Violet thought about how good Gilda had been with her niece and nephew at the Cathedral. “What about children?”
Gilda shrugged, though her nonchalance was unconvincing. “I am thirty-five years old. It’s too late for me, so it doesn’t really matter what I think, does it?”
“Thirty-five is not too late to have a baby.”
“It is if you’re not going to marry.”
They were silent, watching the coal burning bright in the grate.
“So I am asking you what I asked when I arrived,” Gilda said at last. “Are you a good friend to me?”
This was the moment when Violet had to decide. She stared at the fiery bricks of coal, crumbling in on themselves.

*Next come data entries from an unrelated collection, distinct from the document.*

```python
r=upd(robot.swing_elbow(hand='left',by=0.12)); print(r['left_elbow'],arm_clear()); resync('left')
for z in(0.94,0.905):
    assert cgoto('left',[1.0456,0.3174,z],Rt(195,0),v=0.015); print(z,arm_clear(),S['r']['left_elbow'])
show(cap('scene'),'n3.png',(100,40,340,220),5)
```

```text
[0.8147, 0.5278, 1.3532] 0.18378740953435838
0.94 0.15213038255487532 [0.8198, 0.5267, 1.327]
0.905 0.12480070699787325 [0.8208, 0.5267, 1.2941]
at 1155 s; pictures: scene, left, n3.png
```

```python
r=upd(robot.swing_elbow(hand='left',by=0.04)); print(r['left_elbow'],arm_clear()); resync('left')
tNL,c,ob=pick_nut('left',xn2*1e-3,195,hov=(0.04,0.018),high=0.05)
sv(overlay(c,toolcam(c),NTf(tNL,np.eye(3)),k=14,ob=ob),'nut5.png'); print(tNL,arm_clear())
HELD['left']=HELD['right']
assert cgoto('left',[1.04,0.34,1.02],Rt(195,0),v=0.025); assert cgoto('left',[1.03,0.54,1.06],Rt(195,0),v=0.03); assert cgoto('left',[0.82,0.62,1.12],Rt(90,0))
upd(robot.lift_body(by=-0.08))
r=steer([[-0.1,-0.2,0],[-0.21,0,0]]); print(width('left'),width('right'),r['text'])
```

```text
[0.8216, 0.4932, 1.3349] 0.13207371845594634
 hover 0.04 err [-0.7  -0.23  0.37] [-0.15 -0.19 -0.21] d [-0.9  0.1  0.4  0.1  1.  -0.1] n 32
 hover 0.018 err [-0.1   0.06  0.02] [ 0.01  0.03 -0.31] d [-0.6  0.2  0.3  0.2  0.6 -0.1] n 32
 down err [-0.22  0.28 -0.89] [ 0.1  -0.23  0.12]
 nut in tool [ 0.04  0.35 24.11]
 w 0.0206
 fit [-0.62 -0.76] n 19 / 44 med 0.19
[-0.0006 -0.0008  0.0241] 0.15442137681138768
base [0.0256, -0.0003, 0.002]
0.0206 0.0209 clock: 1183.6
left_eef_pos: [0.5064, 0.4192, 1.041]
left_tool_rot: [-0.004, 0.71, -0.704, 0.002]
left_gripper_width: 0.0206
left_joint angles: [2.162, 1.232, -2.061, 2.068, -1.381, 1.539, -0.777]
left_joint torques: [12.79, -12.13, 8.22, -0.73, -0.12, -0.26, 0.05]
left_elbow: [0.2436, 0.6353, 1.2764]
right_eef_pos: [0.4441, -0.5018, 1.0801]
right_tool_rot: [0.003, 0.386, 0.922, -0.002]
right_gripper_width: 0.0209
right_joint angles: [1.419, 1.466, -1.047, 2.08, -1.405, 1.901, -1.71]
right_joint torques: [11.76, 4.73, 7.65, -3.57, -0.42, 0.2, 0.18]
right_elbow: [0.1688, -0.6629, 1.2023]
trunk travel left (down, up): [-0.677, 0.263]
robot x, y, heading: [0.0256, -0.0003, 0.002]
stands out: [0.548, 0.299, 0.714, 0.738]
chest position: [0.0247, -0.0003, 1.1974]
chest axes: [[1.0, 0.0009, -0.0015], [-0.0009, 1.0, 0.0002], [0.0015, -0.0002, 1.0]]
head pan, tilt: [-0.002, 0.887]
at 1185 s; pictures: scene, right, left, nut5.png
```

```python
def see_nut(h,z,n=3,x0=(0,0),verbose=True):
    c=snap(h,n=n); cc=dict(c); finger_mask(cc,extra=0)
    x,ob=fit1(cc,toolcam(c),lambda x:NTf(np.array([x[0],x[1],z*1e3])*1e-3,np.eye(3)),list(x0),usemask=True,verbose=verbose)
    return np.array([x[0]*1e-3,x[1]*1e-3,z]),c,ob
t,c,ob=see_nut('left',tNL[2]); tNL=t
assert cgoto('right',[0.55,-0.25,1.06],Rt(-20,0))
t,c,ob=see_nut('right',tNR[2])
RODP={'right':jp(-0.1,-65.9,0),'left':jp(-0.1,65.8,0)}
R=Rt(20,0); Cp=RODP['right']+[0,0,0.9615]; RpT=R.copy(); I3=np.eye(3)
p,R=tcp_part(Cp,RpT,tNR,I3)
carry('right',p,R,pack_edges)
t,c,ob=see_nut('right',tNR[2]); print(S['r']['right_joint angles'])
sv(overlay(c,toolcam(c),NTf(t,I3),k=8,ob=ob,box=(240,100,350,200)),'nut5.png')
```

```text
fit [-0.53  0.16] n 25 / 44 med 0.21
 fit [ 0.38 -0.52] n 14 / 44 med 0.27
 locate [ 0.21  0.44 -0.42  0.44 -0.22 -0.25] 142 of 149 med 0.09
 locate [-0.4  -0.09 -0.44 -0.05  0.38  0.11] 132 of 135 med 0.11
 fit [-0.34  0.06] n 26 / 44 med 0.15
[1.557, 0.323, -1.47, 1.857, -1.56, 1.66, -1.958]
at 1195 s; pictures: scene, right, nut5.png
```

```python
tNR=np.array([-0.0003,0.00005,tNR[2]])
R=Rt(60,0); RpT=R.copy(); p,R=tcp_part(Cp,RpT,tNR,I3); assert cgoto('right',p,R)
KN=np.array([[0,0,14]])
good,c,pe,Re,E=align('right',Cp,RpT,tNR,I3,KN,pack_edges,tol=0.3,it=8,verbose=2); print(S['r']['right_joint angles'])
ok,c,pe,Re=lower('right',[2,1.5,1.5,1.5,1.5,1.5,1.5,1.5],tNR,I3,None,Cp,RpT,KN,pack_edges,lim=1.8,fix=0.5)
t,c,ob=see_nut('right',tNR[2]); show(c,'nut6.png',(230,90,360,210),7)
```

“Yes,” she replied as firmly as she could, if not as she felt. “I am. Yes.”
Chapter 18
JANUARY WAS ALWAYS A grim month, and January 1933 was particularly so. Deep into winter proper, the trees were stark, the ground either as hard as iron or sodden, and the weather shuffled between cold and wet, but always grey. There were no festivities to look forward to or be distracted by, just the feeling that all energy had been focused on Christmas and now one had to get through the days somehow, depleted. Violet thought about how people used to store up food and sit out the winter, sleeping and eating and waiting. Despite refrigeration and shops where you could buy food year-round, she sometimes felt in January that she was subsisting like her ancestors, waiting for sunlight and its warmth to unclench her and the first shoots of spring to reassure her that life was continuing.